Monday, March 29, 2010

Maybe its the Caffeine Talking

I was going to take the week off from spilling out the guts of my days, but I felt like working through some topics so I can see a bigger picture of what God is doing and be prayed for. I seek not to be prideful about any of these entries. That's why its good to get feedback from ya'll regarding insights, any wrong though on my part and/or advice. Oh and I think its vital (and humbling) as a Christian to ask people to pray for you and yours.

Work is hard, I'm a verbal "love language" kind of guy and my work is a time "love language" kind of thing. So we never fully are satisfied with each other. I have a hard time just loving on my team. Largely because of diversity issues and misunderstandings, The only white leader overnight who leads a team of minorities plays a role no matter how much we try and get around the taboos. I pray for each of them often. I just cannot get them to care about their job past a certain point. I got two that are being written up often, two that do a good job but won't lift a finger beyond their own tasks. And another that is so mood-swing-prone that I don't know how to speak to her. Thankfully i do have very positive (LOL) relationships with many of the fellow team leaders.

God is there, I'm being watched for being a "Christian" (sometimes i don't rep. for Jesus as Jesus would). The whole passage of the Bible that says that believers and unbelievers are a stench to each other's nostrils is often what i feel at work. I don't want my love for my team to be interpreted as a stench but it just plays out that way. I remember singing in the dairy department a few hymns as i put up signs, trying to not sing out too loud. And I just wondered when the last time anyone ever sang a hymn in the dairy department given how every night it gets bombarded with adultery songs, getting crunk and acting all thug.

It is my Sundays I want back. They have told me that i will be off every other Saturday. It has yet to happen, But I do wish to be worshiping God in a body of believers every Sunday. Overnight is tuff, but God has redeemed my fears of working overnight. Because my last trip to the looney bin was seasoned by me working overnight. Can we praise God for that restoring work?

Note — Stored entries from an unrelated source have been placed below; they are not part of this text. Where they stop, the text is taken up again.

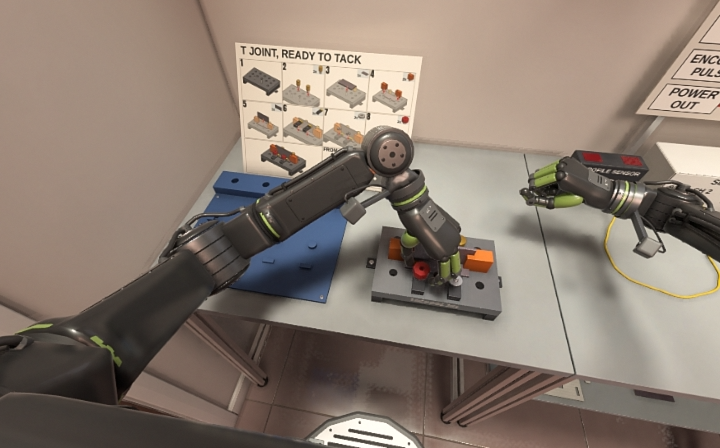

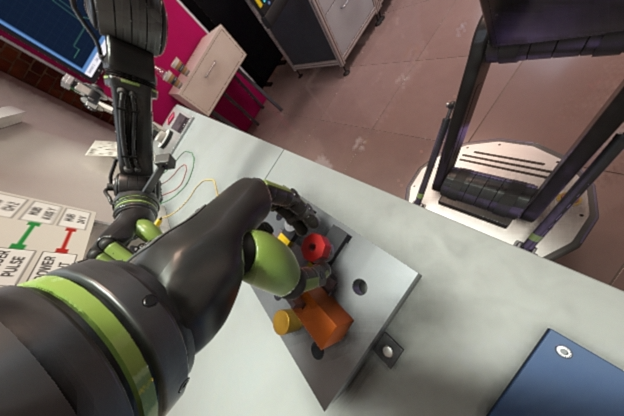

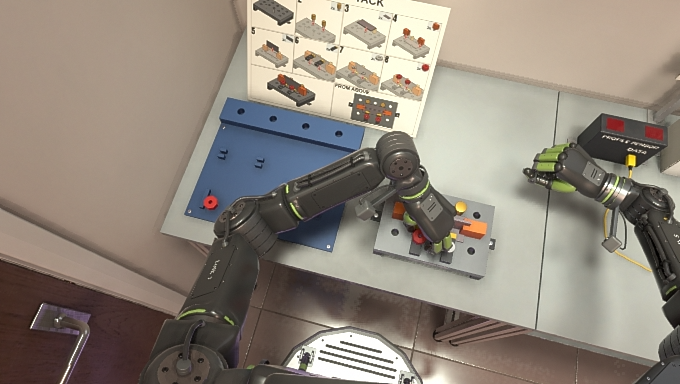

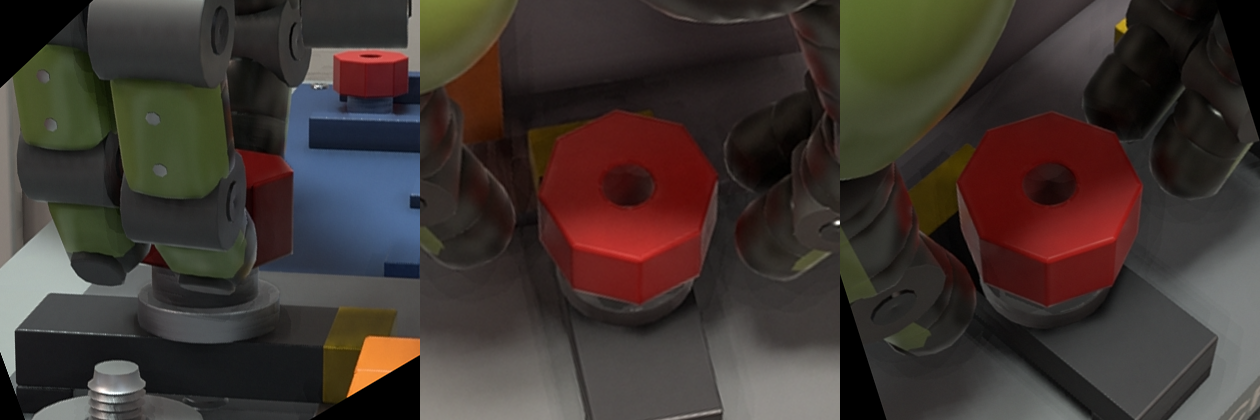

I notice sin in my life regarding how i deal with feelings of anxiety. (incredible how i would have never seen this flaw if i didn't have the conviction of the Holy Spirit within me).The workload at school is a good bit harder this semester. My hopes to take in what i study, and be nourished spiritually is being victimized by a skim-and-spit-out-a-paper process. Certainly not what i want, probably not that uncommon either. So the pressure of school hangs on me everyday. This anxiety is handled wrongly: I tend to over eat, over sleep and check out the television. When i should be hacking away bit by bit. Bad weekly planning could be blamed as well.

One last thing in Apologetics, I'm reading about the Qur'an alongside the Bible since they both claim to be the Word of God, its just incredible how the hardening of Muslims hearts is done by the Qur'an. It contains false technical problems like geographic and historic information. Instead of admitting the obvious mistakes (backed by historians, archaeologists), Muslims accuse the Bible as being corrupted. This is the tip of the iceberg.

The main consolidator in my mind of how the Bible is the Word of God is that fact that: Jesus had to/wanted to do the work to save me. -not me or anything I will do. Most other religions preach a "what you have to do to earn salvation." My salvation is contingent on Jesus Christ. Fulfilled prophesy is also full proof in defending the Bible as the Word of God.